Sadly, discrimination in the electoral process still happens. Moving forward on legislation to update and modernize the VRA would help return a voting voice to Americans who are too often, even today, marginalized.
One year ago this week, the Supreme Court's conservative majority struck down a key provision of the Voting Rights Act and took yet another step toward undermining our democracy. Since then, civil rights leaders have been hard at work trying to clean up the Court's mess.
The Shelby decision was a devastating loss, especially for those who fought to see the original Voting Rights Act enacted. Rep. John Lewis of Georgia, the sole surviving speaker from the 1963 March on Washington and a leader of the 1965 march from Selma to Montgomery, accused the Supreme Court of "stab[bing] the Voting Rights Act of 1965 in its very heart." Civil rights advocates mourned the naïve assumption that Selma had been relegated to ancient history and that racial discrimination in voting went with it. People For the American Way's director of African American religious affairs noted on the day of the decision: "Those who sided with the majority clearly have not been paying attention, reading the paper, attending community meetings, living in America."
Indeed, anyone who has been paying attention knows that voting discrimination is far from ancient history. A new report by the Leadership Conference on Civil and Human Rights found nearly 150 documented instances of voting rights violations since 2000, with each case affecting between hundreds and tens of thousands of voters.
Happily, reform is finally underway in the Senate. On Wednesday, the Judiciary Committee will hold a hearing on legislation to put the VRA back together again. It's a critically important first step in getting our country's laws back to where they need to be on voting rights protections. But so far House Republican leadership has refused to move forward.
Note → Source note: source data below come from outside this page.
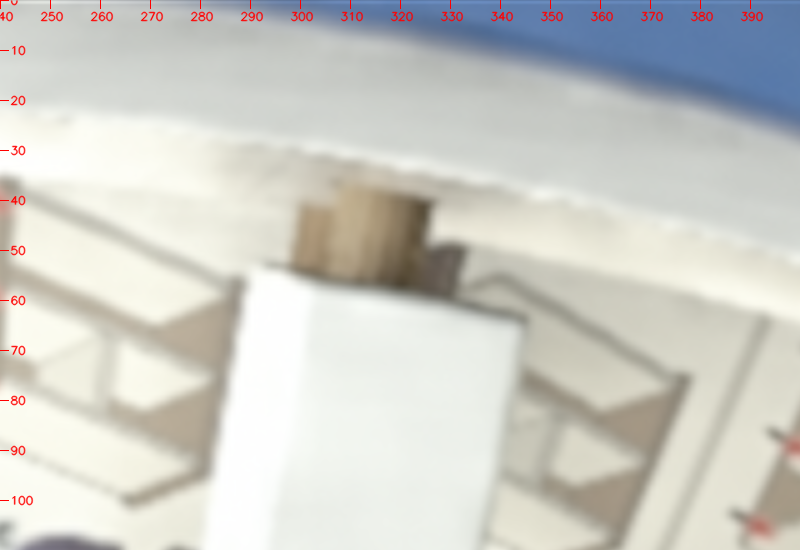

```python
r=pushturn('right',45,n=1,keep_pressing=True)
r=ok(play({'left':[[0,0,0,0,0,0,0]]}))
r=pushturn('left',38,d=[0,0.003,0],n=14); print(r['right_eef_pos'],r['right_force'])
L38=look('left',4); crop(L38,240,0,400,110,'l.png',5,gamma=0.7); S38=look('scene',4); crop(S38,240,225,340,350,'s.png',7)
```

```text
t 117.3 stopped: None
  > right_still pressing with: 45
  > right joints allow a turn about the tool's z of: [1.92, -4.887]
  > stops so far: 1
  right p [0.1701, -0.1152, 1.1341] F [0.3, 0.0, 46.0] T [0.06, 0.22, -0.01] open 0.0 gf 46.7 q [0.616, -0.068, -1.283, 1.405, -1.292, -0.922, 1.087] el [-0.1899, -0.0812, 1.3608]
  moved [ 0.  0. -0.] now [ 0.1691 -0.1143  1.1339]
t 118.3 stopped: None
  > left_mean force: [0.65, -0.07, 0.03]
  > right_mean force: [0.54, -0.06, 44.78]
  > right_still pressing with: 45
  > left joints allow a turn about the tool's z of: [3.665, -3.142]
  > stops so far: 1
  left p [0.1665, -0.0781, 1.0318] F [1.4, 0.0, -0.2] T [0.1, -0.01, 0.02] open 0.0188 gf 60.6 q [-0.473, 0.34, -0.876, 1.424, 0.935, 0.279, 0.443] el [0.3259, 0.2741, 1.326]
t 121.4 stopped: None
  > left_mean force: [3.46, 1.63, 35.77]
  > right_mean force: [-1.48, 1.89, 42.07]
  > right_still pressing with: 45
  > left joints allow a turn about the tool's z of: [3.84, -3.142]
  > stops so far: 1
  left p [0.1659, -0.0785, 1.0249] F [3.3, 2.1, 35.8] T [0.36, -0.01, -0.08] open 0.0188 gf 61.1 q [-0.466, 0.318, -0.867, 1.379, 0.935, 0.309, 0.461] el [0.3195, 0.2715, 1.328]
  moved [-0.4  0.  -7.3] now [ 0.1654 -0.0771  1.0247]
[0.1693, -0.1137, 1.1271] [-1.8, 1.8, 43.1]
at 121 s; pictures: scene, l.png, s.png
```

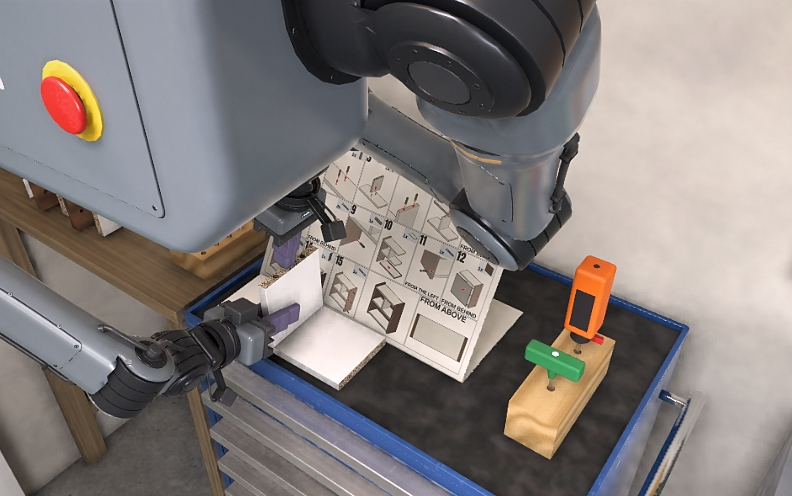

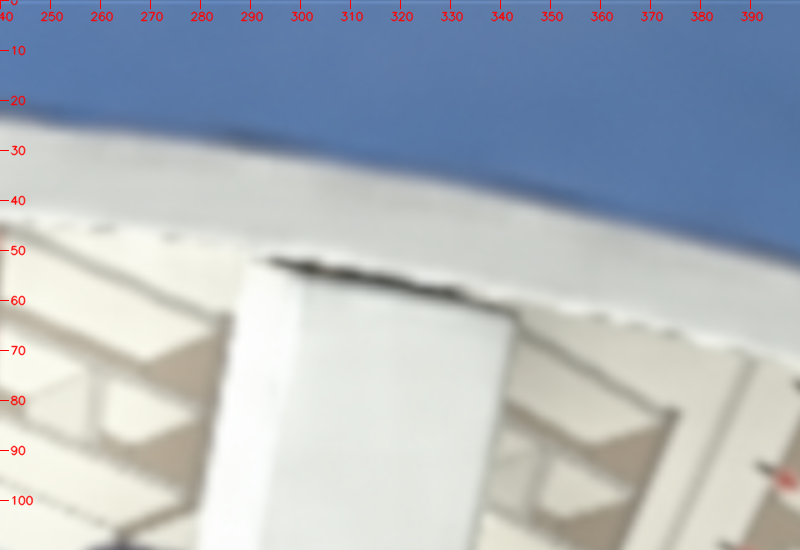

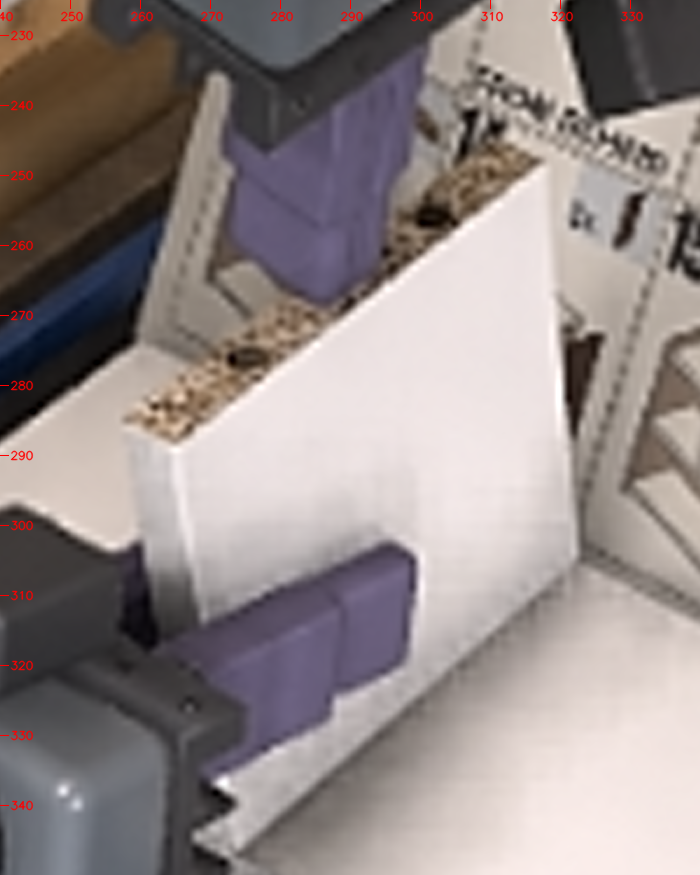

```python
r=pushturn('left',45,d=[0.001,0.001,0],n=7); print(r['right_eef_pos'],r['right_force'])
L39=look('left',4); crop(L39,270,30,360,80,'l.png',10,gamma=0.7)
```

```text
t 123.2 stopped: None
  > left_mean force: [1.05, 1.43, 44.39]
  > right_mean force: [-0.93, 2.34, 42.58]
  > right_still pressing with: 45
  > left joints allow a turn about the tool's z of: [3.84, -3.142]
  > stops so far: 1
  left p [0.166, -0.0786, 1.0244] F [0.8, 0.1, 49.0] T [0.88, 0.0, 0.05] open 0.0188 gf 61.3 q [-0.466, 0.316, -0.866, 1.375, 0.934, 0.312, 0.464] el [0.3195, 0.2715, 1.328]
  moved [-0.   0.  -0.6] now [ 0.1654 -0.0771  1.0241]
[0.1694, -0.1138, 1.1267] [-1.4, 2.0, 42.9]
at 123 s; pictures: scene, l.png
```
Maybe they think that if they pretend a problem doesn't exist, they won't have to fix it.
The push for voting rights protections isn't the only effort underway to clean up the mess the Supreme Court has made of our democracy. With the 2012 election the most expensive in history, this week the Senate Judiciary Committee is considering a proposed constitutional amendment to overturn cases like Citizens United v. FEC, the infamous 2010 ruling that paved the way for unlimited corporate political spending. Like Shelby, Citizens United was a contentious 5-4 decision with a strong dissent. Also like Shelby, it set our democracy back dramatically. Citizens United let corporate bank accounts overwhelm the voices of everyday Americans. Shelby made it easier for state and local governments to create barriers to voting.
But Americans know that the answer to attacks on our democracy isn't despair -- it's action. Sixteen states and more than 550 cities and towns have called for a constitutional amendment to get big money out of politics like the one moving forward in the Senate, and that number is growing rapidly.
National leaders are also speaking out. President Obama has expressed his support for an amendment to overturn Citizen United multiple times since the decision. House Minority Leader Nancy Pelosi, Senate Majority Leader Harry Reid, and former Supreme Court Justice John Paul Stevens are just a handful of other high-profile amendment supporters. And earlier this month, Justice Ruth Bader Ginsburg did not hold back her disdain for the recent democracy-harming decisions coming from the Supreme Court's majority: "Like the currently leading campaign finance decision, Citizens United v. Federal Election Commission, I regard Shelby County as an egregiously wrong decision that should not have staying power."
The Supreme Court has made some very bad calls when it comes to protecting the rights of all Americans to participate meaningfully in our political system. But Justice Ginsburg is right: these wrong-headed decisions shouldn't have staying power. And if the American people have anything to do with it, they won't.